Petzold hat seinen eigenen Bären

Wie nach den überraschend einmütig positiven Kritiken fast schon zu erwarten hat Christian Petzold mit seiner dritten Wettbewerbs-Einladung „Barbara“ nun auch seinen eigenen silbernen Bären für die Beste Regie erhalten (2007 hatte Nina Hoss bereits einen silbernen Bären für ihre Darstellung in Christan Petzolds „Yella“ erhalten). Der Film mit ebenso starken Momenten wie (angesichts der Klasse) abenteuerlicher Anschluss-Macken spielt vorgergründig in der DDR der Achtzigerjahre, in der die Ärztin „Barbara“ (Nina Hoss) nach einem Ausreiseantrag erst Haft dann Verbannung von der Charité in die spitzelverseuchte Provinz erleidet. Davon losgelöst kann man ihn aber auch als Drama um Abhängigkeiten und die Kraft des freien Wilens betrachten. Wichtigster Wende-Satz, gesprochen von ihrem reich-naiven West-Lover (Mark Waschke): Wenn sie erst mal im Westen sei, könne sie immer ausschlafen, denn sie brauche ja nicht mehr arbeiten, „ich verdiene genug für uns beide.“ Das ist der Moment, in dem man in Nina Hoss Gesicht (99 Prozent des Film mit Merkelmundwinkeln…) die schauspielerische Klasse erkennt, die wortlos erzählt, dass dieser antiemazipatorische Satz den Unterschied zwischen gut und gut gemeint ausmacht. Ein einziger Minidialog, der in ihr die Erkenntnis aufblitzen lässt, das dies nicht das gelobte Land ist, von dem sie träumt und mehr über das Verhältnis von West und Ost aussagt als mancher gut gemeinte Film.
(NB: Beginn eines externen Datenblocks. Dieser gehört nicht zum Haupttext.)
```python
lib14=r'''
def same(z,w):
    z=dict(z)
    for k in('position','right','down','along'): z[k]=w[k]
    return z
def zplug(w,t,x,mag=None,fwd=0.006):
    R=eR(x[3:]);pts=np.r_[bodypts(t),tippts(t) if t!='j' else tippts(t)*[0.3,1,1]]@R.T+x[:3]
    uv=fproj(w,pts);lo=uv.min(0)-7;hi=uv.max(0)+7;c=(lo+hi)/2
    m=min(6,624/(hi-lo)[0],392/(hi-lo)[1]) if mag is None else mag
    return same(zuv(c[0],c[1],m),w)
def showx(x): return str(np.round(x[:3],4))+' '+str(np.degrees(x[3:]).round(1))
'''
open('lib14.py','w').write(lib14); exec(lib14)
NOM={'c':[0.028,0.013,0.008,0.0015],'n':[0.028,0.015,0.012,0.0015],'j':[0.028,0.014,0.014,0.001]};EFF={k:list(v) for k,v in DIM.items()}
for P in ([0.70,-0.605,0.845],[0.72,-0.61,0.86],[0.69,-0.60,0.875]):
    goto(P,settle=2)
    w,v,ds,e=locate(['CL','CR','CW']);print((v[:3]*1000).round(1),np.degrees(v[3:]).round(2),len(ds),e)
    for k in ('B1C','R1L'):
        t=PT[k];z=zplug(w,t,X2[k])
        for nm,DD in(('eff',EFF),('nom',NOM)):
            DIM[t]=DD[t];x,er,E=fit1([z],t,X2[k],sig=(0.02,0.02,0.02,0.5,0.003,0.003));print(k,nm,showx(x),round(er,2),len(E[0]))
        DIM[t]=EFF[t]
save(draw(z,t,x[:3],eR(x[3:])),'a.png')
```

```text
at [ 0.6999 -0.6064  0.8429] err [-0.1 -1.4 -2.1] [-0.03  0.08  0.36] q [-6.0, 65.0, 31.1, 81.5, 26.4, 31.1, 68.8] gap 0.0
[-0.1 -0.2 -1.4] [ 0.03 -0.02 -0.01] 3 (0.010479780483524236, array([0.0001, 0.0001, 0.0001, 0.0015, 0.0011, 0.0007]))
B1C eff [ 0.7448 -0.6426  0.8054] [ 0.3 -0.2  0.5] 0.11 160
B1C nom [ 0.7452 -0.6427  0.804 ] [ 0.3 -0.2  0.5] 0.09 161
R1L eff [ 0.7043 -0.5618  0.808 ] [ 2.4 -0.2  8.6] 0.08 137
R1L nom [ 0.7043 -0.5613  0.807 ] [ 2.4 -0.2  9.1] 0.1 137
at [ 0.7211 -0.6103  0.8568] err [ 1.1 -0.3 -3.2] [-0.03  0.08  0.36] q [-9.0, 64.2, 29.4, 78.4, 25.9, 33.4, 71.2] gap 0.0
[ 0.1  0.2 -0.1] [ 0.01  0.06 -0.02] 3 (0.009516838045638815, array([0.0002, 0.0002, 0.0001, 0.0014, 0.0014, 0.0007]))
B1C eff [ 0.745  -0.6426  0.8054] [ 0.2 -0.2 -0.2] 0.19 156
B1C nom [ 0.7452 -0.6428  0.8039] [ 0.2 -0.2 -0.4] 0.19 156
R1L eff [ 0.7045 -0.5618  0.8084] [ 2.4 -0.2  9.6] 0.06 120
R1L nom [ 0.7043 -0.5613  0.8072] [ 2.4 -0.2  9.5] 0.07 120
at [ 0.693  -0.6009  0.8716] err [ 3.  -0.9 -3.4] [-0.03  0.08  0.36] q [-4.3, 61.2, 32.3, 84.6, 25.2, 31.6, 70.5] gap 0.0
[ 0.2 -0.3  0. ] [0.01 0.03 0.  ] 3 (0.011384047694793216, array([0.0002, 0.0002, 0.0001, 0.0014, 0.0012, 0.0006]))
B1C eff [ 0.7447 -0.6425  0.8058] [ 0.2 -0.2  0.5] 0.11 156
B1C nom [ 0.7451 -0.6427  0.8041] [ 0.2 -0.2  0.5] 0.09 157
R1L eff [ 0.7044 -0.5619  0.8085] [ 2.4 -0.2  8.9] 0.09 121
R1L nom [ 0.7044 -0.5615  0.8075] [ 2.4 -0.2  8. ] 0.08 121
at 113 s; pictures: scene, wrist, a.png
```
Über die nationale Begeisterung zu diesem Preis des erklärtermaßen politischen Festivals nicht zu vergessen: der Goldene Bär für den besten Film ging in diesem Jahr an die Taviani-Brüder für „Cesar must die“, gedreht in einem römischen Gefängnis. An diesem „Originalschauplatz“ begleiteten Paolo und Vittorio Taviani die Proben der (über)engagierten Laiendarsteller zu einer Gefängnis-Aufführung von Shakespeares „Julius Cäsar“. Diesen Bären darf man getrost auch als eine Art Lebenswerk-Auszeichung sehen, die Brüder („Padre Padrone“) sind schließlich beide bereits Anfang Achtzig.